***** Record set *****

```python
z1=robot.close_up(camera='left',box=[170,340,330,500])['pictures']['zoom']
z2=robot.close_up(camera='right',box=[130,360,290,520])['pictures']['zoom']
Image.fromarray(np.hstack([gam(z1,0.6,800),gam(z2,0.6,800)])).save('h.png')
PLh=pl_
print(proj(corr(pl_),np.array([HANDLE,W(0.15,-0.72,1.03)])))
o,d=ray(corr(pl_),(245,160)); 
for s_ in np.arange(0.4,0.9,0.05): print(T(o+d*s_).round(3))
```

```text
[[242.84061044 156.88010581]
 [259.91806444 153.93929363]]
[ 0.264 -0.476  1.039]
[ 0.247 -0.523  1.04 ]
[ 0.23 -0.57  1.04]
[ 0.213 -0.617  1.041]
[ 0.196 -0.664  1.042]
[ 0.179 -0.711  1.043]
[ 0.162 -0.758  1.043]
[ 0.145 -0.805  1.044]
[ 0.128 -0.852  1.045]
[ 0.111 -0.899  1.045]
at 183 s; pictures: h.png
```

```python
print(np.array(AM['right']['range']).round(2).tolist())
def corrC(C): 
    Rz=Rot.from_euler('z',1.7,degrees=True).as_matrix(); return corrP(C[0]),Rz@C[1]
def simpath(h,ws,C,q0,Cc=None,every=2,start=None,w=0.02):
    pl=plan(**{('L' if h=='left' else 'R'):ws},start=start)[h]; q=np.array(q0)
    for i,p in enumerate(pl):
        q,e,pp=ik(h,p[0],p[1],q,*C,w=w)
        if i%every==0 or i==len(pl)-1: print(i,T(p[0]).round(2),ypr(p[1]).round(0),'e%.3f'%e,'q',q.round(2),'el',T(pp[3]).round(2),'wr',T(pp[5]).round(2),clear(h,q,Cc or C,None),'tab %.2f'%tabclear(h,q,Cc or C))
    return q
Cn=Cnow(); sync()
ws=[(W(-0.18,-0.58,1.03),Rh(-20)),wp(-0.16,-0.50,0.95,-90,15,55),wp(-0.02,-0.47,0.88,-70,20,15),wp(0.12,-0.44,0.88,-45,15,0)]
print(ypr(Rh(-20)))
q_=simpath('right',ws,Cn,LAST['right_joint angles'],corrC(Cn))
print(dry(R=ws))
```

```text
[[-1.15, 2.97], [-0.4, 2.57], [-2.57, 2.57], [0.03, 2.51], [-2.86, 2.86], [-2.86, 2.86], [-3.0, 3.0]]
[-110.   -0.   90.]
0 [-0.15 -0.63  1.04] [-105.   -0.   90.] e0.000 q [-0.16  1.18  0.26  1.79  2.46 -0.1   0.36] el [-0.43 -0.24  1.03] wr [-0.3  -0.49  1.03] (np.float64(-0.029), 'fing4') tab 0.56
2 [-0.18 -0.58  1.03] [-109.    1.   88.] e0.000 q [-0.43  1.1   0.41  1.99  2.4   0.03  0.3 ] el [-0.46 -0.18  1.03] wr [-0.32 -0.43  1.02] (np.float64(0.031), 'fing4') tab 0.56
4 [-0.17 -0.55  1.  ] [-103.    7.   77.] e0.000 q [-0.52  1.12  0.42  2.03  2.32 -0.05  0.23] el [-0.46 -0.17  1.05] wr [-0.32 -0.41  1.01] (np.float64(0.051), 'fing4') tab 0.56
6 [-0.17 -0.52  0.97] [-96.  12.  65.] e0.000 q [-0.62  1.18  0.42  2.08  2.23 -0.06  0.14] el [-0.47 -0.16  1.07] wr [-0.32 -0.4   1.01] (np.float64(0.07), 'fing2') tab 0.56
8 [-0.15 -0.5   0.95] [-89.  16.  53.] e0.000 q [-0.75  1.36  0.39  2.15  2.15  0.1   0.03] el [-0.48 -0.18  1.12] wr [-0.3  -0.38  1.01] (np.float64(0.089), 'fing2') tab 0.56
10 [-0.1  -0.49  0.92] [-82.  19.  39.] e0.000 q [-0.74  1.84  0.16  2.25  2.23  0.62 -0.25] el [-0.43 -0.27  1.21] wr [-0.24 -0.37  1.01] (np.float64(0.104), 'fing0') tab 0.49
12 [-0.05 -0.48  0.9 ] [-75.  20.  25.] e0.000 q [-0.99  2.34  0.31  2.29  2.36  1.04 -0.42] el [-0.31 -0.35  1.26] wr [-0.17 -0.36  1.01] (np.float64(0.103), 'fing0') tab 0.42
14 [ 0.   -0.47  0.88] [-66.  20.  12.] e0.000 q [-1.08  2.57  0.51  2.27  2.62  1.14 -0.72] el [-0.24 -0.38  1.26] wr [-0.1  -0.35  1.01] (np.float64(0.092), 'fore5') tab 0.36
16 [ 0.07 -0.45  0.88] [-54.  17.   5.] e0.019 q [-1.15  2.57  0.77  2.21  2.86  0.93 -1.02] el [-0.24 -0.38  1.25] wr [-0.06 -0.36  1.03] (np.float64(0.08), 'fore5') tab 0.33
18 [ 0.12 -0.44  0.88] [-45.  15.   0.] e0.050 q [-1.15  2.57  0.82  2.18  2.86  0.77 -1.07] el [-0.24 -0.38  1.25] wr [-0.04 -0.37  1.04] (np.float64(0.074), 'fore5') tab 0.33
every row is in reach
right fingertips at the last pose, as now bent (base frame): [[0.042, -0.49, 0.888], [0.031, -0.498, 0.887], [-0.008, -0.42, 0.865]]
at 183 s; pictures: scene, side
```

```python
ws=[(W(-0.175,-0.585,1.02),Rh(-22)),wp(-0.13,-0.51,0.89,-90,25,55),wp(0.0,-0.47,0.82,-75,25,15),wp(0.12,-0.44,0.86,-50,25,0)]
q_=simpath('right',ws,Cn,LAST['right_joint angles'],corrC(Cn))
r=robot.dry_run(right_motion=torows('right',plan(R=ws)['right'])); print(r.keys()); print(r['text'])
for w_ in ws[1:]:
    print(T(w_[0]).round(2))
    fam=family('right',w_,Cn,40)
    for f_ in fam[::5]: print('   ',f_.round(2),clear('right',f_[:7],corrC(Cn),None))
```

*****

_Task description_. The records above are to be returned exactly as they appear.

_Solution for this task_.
```python
z1=robot.close_up(camera='left',box=[170,340,330,500])['pictures']['zoom']
z2=robot.close_up(camera='right',box=[130,360,290,520])['pictures']['zoom']
Image.fromarray(np.hstack([gam(z1,0.6,800),gam(z2,0.6,800)])).save('h.png')
PLh=pl_
print(proj(corr(pl_),np.array([HANDLE,W(0.15,-0.72,1.03)])))
o,d=ray(corr(pl_),(245,160)); 
for s_ in np.arange(0.4,0.9,0.05): print(T(o+d*s_).round(3))
```

```text
[[242.84061044 156.88010581]
 [259.91806444 153.93929363]]
[ 0.264 -0.476  1.039]
[ 0.247 -0.523  1.04 ]
[ 0.23 -0.57  1.04]
[ 0.213 -0.617  1.041]
[ 0.196 -0.664  1.042]
[ 0.179 -0.711  1.043]
[ 0.162 -0.758  1.043]
[ 0.145 -0.805  1.044]
[ 0.128 -0.852  1.045]
[ 0.111 -0.899  1.045]
at 183 s; pictures: h.png
```

```python
print(np.array(AM['right']['range']).round(2).tolist())
def corrC(C): 
    Rz=Rot.from_euler('z',1.7,degrees=True).as_matrix(); return corrP(C[0]),Rz@C[1]
def simpath(h,ws,C,q0,Cc=None,every=2,start=None,w=0.02):
    pl=plan(**{('L' if h=='left' else 'R'):ws},start=start)[h]; q=np.array(q0)
    for i,p in enumerate(pl):
        q,e,pp=ik(h,p[0],p[1],q,*C,w=w)
        if i%every==0 or i==len(pl)-1: print(i,T(p[0]).round(2),ypr(p[1]).round(0),'e%.3f'%e,'q',q.round(2),'el',T(pp[3]).round(2),'wr',T(pp[5]).round(2),clear(h,q,Cc or C,None),'tab %.2f'%tabclear(h,q,Cc or C))
    return q
Cn=Cnow(); sync()
ws=[(W(-0.18,-0.58,1.03),Rh(-20)),wp(-0.16,-0.50,0.95,-90,15,55),wp(-0.02,-0.47,0.88,-70,20,15),wp(0.12,-0.44,0.88,-45,15,0)]
print(ypr(Rh(-20)))
q_=simpath('right',ws,Cn,LAST['right_joint angles'],corrC(Cn))
print(dry(R=ws))
```

```text
[[-1.15, 2.97], [-0.4, 2.57], [-2.57, 2.57], [0.03, 2.51], [-2.86, 2.86], [-2.86, 2.86], [-3.0, 3.0]]
[-110.   -0.   90.]
0 [-0.15 -0.63  1.04] [-105.   -0.   90.] e0.000 q [-0.16  1.18  0.26  1.79  2.46 -0.1   0.36] el [-0.43 -0.24  1.03] wr [-0.3  -0.49  1.03] (np.float64(-0.029), 'fing4') tab 0.56
2 [-0.18 -0.58  1.03] [-109.    1.   88.] e0.000 q [-0.43  1.1   0.41  1.99  2.4   0.03  0.3 ] el [-0.46 -0.18  1.03] wr [-0.32 -0.43  1.02] (np.float64(0.031), 'fing4') tab 0.56
4 [-0.17 -0.55  1.  ] [-103.    7.   77.] e0.000 q [-0.52  1.12  0.42  2.03  2.32 -0.05  0.23] el [-0.46 -0.17  1.05] wr [-0.32 -0.41  1.01] (np.float64(0.051), 'fing4') tab 0.56
6 [-0.17 -0.52  0.97] [-96.  12.  65.] e0.000 q [-0.62  1.18  0.42  2.08  2.23 -0.06  0.14] el [-0.47 -0.16  1.07] wr [-0.32 -0.4   1.01] (np.float64(0.07), 'fing2') tab 0.56
8 [-0.15 -0.5   0.95] [-89.  16.  53.] e0.000 q [-0.75  1.36  0.39  2.15  2.15  0.1   0.03] el [-0.48 -0.18  1.12] wr [-0.3  -0.38  1.01] (np.float64(0.089), 'fing2') tab 0.56
10 [-0.1  -0.49  0.92] [-82.  19.  39.] e0.000 q [-0.74  1.84  0.16  2.25  2.23  0.62 -0.25] el [-0.43 -0.27  1.21] wr [-0.24 -0.37  1.01] (np.float64(0.104), 'fing0') tab 0.49
12 [-0.05 -0.48  0.9 ] [-75.  20.  25.] e0.000 q [-0.99  2.34  0.31  2.29  2.36  1.04 -0.42] el [-0.31 -0.35  1.26] wr [-0.17 -0.36  1.01] (np.float64(0.103), 'fing0') tab 0.42
14 [ 0.   -0.47  0.88] [-66.  20.  12.] e0.000 q [-1.08  2.57  0.51  2.27  2.62  1.14 -0.72] el [-0.24 -0.38  1.26] wr [-0.1  -0.35  1.01] (np.float64(0.092), 'fore5') tab 0.36
16 [ 0.07 -0.45  0.88] [-54.  17.   5.] e0.019 q [-1.15  2.57  0.77  2.21  2.86  0.93 -1.02] el [-0.24 -0.38  1.25] wr [-0.06 -0.36  1.03] (np.float64(0.08), 'fore5') tab 0.33
18 [ 0.12 -0.44  0.88] [-45.  15.   0.] e0.050 q [-1.15  2.57  0.82  2.18  2.86  0.77 -1.07] el [-0.24 -0.38  1.25] wr [-0.04 -0.37  1.04] (np.float64(0.074), 'fore5') tab 0.33
every row is in reach
right fingertips at the last pose, as now bent (base frame): [[0.042, -0.49, 0.888], [0.031, -0.498, 0.887], [-0.008, -0.42, 0.865]]
at 183 s; pictures: scene, side
```

```python
ws=[(W(-0.175,-0.585,1.02),Rh(-22)),wp(-0.13,-0.51,0.89,-90,25,55),wp(0.0,-0.47,0.82,-75,25,15),wp(0.12,-0.44,0.86,-50,25,0)]
q_=simpath('right',ws,Cn,LAST['right_joint angles'],corrC(Cn))
r=robot.dry_run(right_motion=torows('right',plan(R=ws)['right'])); print(r.keys()); print(r['text'])
for w_ in ws[1:]:
    print(T(w_[0]).round(2))
    fam=family('right',w_,Cn,40)
    for f_ in fam[::5]: print('   ',f_.round(2),clear('right',f_[:7],corrC(Cn),None))
```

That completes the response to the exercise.